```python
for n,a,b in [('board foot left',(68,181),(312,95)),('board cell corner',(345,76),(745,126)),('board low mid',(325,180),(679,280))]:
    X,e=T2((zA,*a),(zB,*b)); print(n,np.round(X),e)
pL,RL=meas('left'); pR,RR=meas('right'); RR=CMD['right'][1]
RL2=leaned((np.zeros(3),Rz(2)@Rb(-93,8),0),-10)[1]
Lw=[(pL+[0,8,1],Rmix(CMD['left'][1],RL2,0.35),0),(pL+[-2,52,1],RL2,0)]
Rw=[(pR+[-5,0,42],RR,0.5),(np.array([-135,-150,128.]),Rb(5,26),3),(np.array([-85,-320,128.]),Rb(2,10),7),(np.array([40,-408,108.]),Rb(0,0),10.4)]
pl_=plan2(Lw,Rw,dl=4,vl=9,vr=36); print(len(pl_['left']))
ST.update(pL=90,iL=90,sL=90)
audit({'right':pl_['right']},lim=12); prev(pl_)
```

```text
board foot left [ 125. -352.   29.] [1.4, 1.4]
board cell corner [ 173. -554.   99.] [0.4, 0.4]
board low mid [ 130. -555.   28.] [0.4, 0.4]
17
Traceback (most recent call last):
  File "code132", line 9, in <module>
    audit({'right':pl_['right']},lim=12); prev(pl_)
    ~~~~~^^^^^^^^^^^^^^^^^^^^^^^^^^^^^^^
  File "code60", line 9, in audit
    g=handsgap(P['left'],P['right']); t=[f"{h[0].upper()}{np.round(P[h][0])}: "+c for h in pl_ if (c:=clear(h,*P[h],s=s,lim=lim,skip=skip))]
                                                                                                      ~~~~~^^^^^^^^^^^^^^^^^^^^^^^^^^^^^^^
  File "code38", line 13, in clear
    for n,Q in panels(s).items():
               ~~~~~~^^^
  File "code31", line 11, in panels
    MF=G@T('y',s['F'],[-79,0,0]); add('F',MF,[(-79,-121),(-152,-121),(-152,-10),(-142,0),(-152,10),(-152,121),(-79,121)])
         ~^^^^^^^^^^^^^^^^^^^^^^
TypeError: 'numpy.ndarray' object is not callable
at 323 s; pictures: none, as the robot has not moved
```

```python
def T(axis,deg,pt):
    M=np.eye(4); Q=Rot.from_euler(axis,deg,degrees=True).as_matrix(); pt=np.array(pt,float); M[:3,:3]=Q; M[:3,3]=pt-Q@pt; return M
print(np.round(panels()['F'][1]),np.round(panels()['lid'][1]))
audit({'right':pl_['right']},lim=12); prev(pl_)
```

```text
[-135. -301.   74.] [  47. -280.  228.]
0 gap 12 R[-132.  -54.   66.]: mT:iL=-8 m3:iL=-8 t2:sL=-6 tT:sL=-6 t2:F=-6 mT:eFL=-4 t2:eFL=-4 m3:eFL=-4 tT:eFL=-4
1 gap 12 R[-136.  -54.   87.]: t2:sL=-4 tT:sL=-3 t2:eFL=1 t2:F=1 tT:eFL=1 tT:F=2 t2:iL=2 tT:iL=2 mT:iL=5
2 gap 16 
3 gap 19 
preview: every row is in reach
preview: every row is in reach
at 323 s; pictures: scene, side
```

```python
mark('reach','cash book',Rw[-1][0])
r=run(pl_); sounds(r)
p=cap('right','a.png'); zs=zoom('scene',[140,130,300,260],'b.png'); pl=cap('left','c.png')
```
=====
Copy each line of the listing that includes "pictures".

at 323 s; pictures: none, as the robot has not moved
at 323 s; pictures: scene, side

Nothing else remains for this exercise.